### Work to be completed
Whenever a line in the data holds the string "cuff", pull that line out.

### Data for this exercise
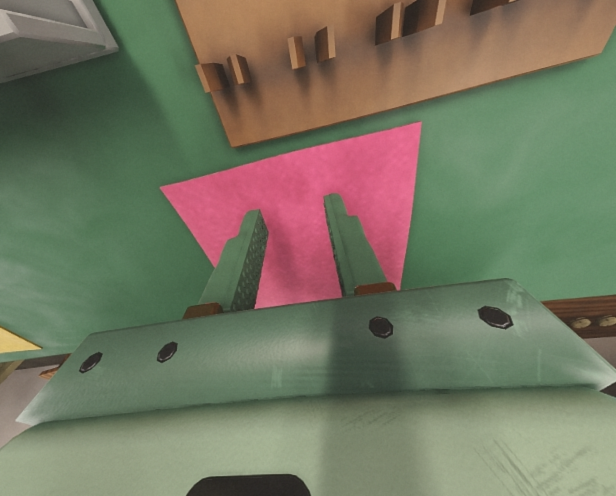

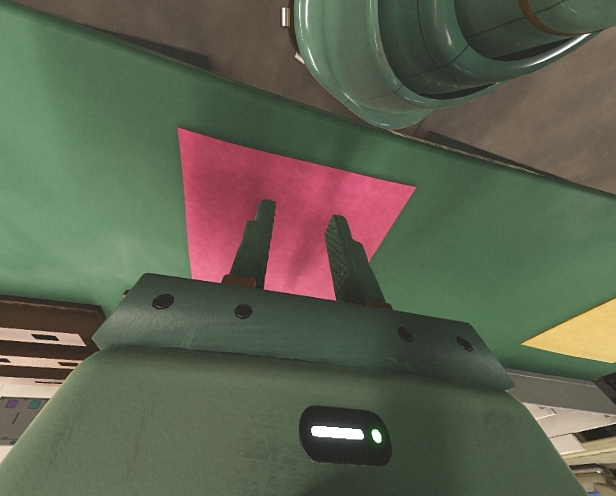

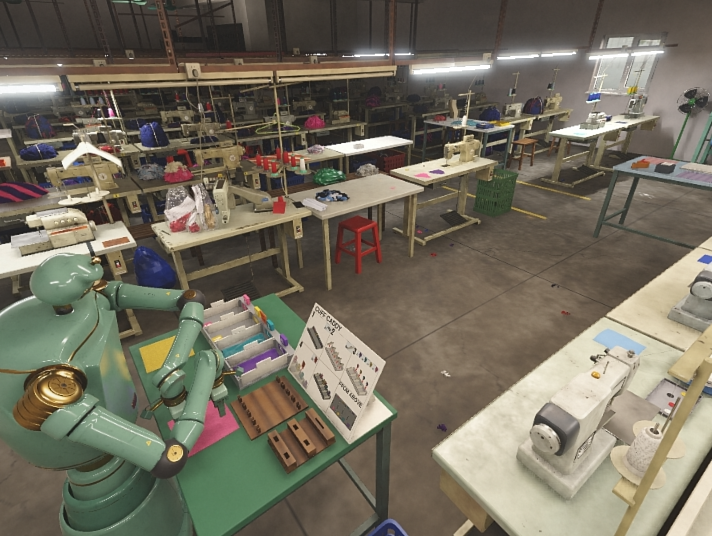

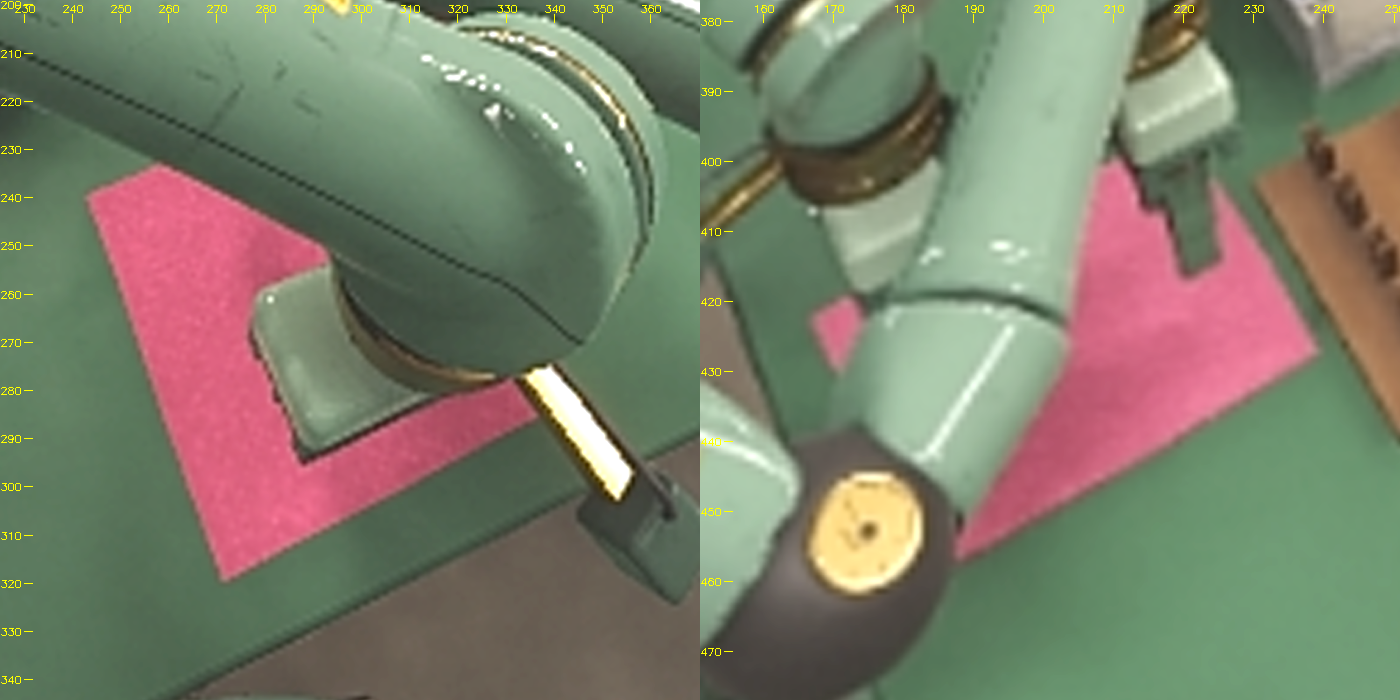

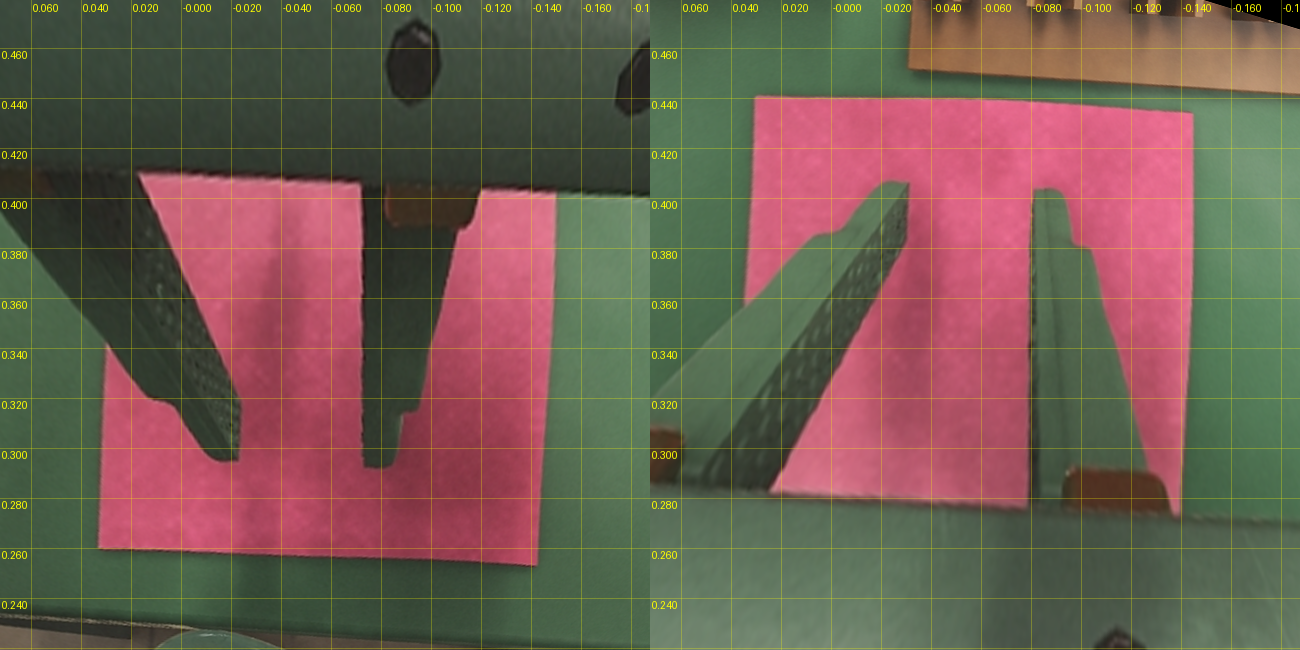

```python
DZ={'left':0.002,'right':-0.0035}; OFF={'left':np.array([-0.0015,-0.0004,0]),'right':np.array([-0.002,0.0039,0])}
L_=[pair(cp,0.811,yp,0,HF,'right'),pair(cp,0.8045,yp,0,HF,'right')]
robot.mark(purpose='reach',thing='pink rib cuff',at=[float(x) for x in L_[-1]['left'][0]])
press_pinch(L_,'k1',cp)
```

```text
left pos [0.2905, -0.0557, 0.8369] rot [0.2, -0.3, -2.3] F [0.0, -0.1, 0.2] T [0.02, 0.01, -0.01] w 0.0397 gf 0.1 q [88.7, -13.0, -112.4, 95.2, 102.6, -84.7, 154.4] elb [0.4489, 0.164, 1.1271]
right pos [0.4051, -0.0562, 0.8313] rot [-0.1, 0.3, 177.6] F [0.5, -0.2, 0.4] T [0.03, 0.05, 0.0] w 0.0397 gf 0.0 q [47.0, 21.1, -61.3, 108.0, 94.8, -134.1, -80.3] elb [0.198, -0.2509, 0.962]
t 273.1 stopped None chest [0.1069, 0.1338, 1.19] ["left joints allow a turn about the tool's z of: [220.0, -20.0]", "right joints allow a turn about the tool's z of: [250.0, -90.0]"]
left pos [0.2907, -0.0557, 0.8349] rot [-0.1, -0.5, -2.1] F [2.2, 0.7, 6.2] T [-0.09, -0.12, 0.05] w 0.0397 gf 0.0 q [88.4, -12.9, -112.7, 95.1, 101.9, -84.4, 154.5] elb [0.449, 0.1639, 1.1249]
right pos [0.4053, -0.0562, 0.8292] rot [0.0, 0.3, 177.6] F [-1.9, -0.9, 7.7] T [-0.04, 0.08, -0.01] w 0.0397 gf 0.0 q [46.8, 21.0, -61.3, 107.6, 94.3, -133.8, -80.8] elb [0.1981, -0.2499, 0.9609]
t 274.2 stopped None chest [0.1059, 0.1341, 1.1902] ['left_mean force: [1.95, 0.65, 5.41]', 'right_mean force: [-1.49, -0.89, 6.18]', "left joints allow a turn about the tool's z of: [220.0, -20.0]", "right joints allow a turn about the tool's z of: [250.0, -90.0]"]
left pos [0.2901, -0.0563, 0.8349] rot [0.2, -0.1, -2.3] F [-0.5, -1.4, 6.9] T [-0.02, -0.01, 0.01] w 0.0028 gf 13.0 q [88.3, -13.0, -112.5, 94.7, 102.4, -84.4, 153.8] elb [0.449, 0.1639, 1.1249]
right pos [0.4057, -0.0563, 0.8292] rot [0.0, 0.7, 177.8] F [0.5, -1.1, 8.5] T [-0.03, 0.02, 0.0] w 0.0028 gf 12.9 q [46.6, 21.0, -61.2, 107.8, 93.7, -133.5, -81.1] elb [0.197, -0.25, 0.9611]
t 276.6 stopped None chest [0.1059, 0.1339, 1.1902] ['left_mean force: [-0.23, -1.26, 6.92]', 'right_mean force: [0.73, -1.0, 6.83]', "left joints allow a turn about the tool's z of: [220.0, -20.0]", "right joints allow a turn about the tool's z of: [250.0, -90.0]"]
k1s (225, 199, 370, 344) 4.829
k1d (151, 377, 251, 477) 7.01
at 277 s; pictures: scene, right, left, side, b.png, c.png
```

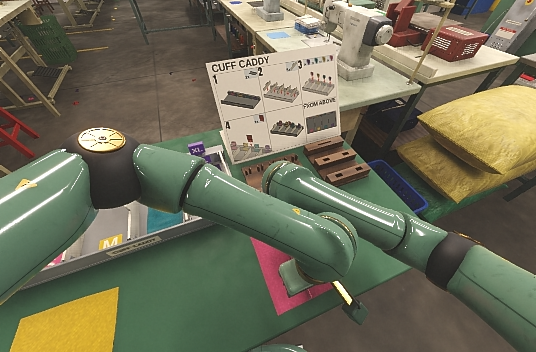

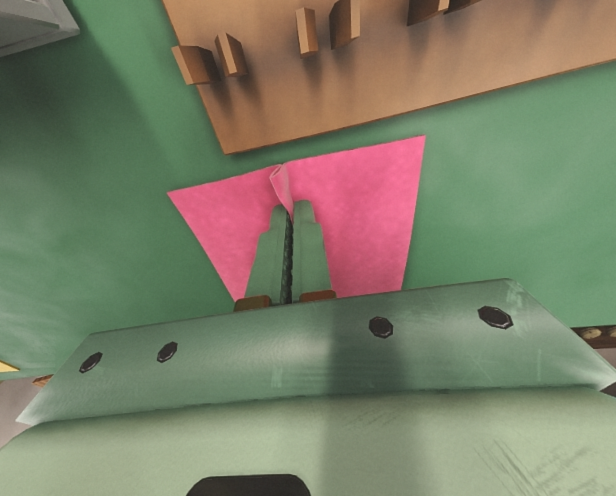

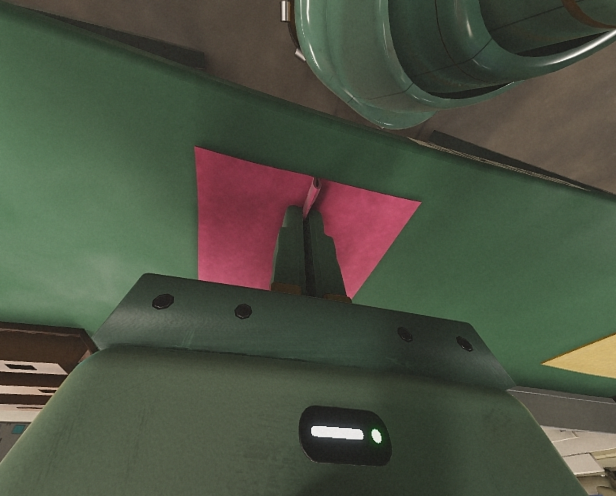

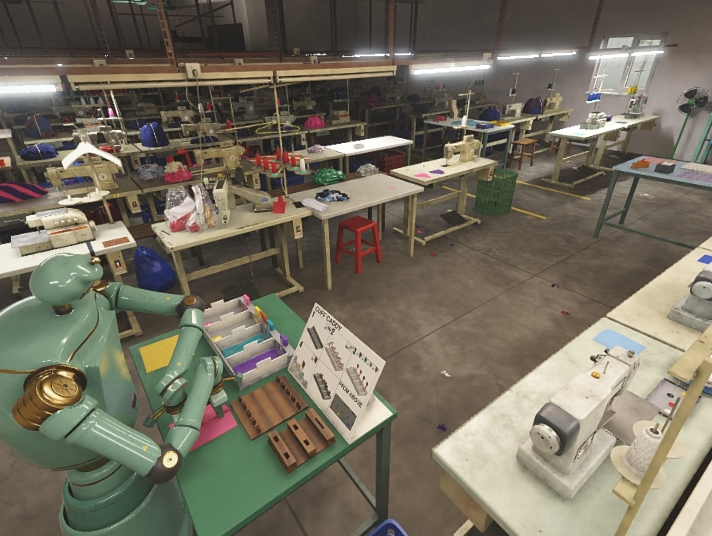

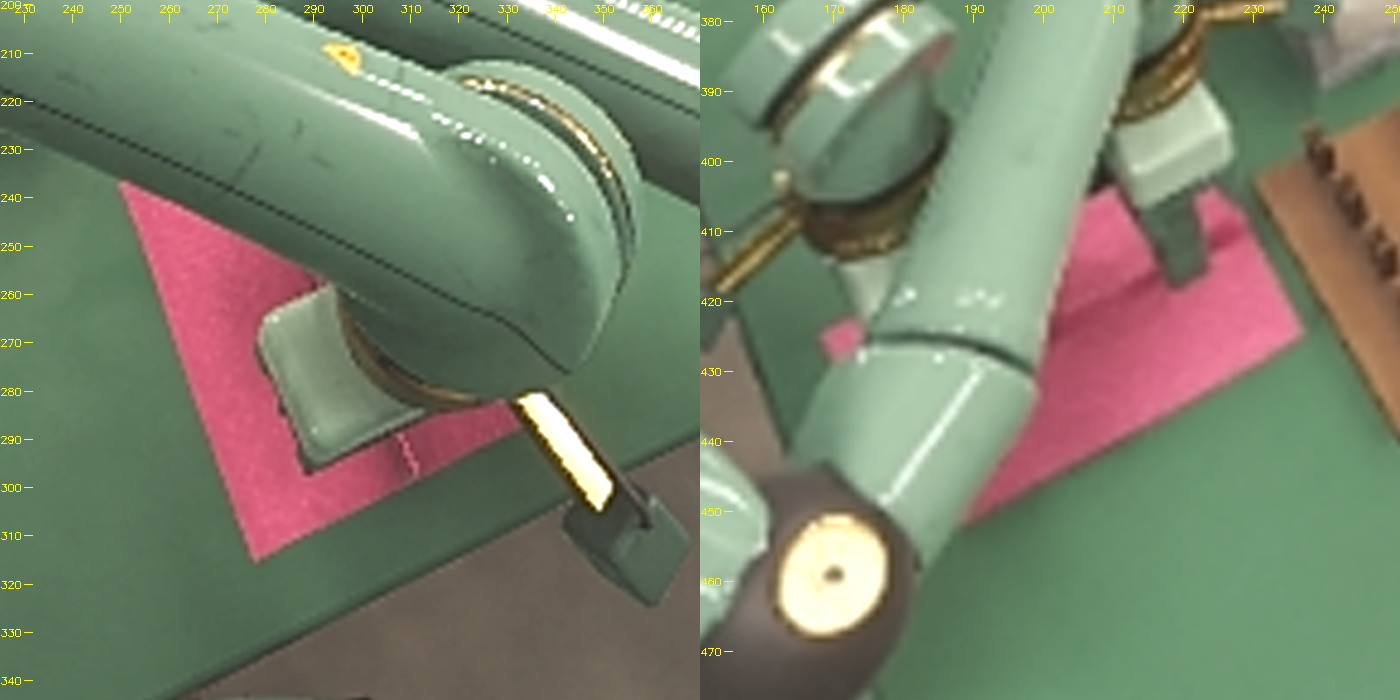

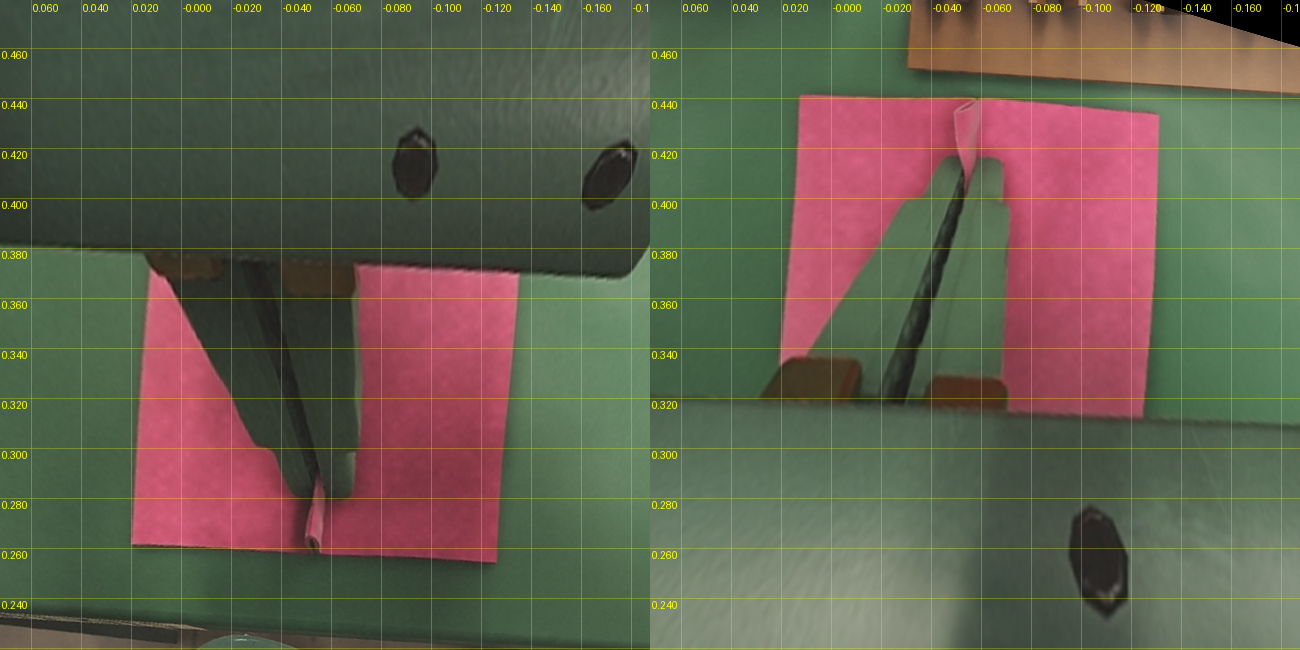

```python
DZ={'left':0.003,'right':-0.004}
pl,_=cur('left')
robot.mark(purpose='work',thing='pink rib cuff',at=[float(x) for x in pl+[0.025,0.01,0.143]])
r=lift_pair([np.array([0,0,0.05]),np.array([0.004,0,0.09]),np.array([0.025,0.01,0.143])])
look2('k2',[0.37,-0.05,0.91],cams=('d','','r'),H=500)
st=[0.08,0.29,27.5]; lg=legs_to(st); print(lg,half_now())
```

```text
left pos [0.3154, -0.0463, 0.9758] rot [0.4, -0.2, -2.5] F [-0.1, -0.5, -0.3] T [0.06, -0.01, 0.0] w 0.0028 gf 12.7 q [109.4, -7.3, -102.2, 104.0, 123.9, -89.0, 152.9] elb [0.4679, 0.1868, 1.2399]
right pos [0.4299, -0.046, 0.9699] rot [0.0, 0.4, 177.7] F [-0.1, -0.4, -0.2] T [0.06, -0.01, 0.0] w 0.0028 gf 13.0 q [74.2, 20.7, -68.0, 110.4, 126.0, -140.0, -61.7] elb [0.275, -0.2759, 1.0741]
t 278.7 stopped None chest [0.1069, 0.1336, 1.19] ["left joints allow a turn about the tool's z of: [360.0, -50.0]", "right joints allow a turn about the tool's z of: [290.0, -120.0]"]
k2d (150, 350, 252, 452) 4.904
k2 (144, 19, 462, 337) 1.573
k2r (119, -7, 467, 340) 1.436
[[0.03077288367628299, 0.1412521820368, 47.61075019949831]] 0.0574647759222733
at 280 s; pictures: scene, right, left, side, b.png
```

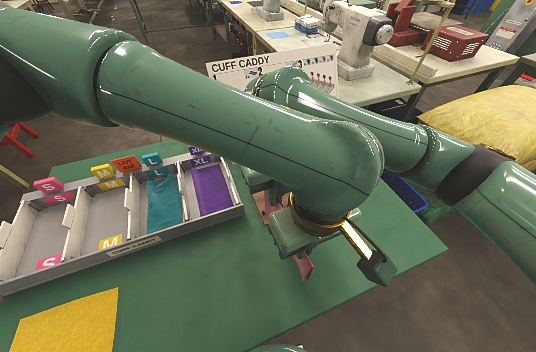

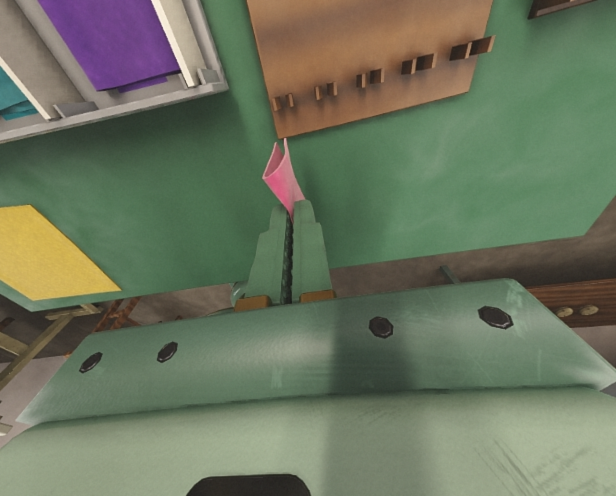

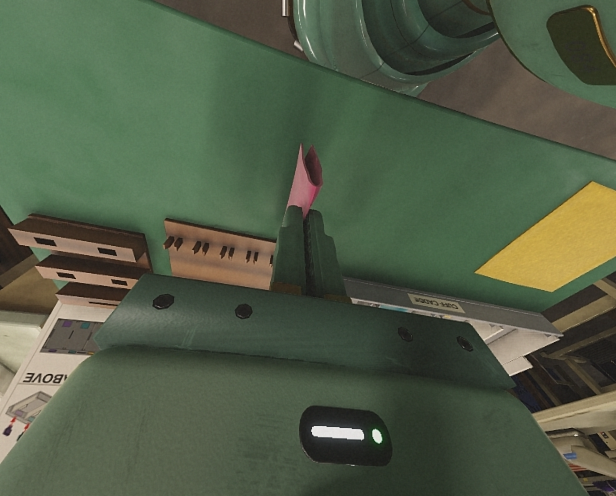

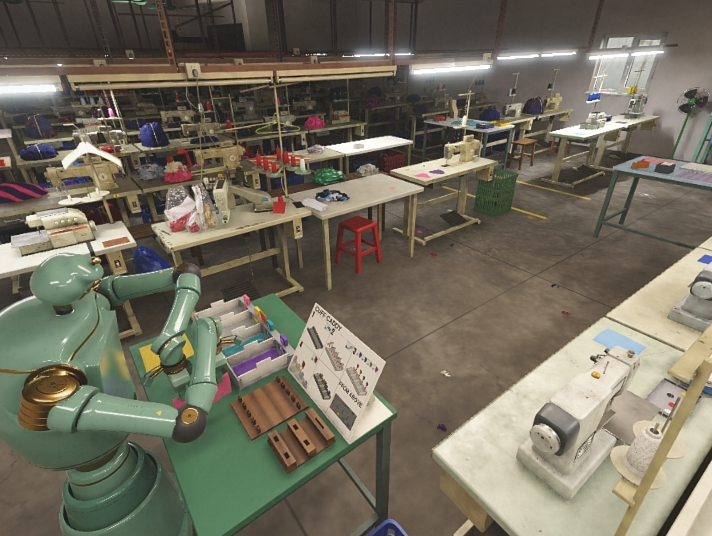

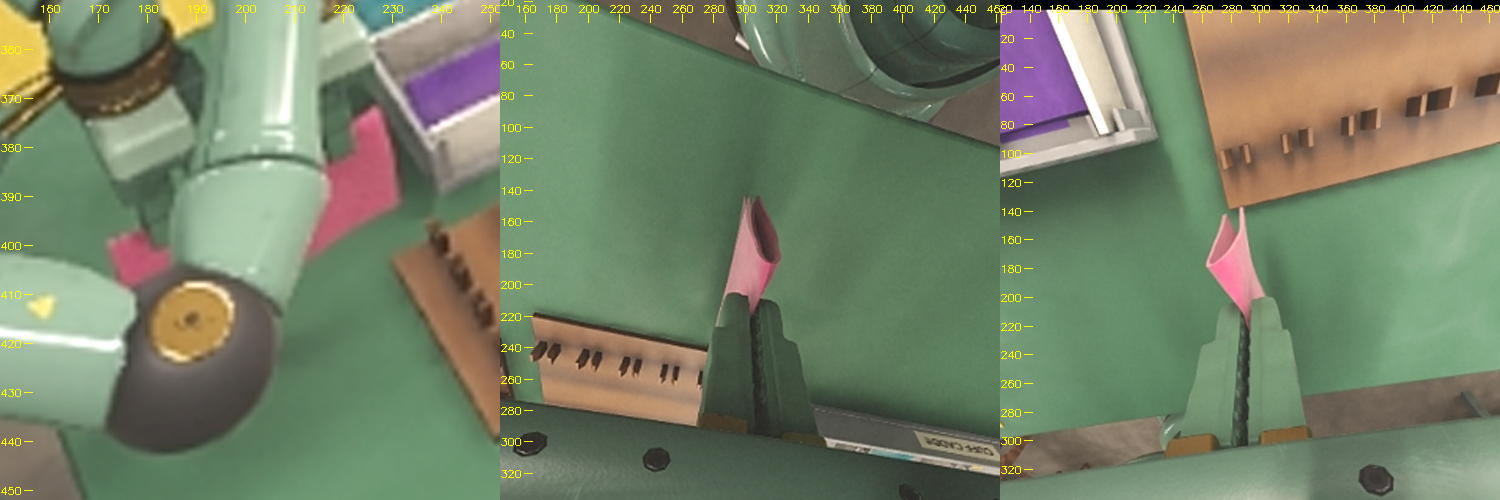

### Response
robot.mark(purpose='reach',thing='pink rib cuff',at=[float(x) for x in L_[-1]['left'][0]])
robot.mark(purpose='work',thing='pink rib cuff',at=[float(x) for x in pl+[0.025,0.01,0.143]])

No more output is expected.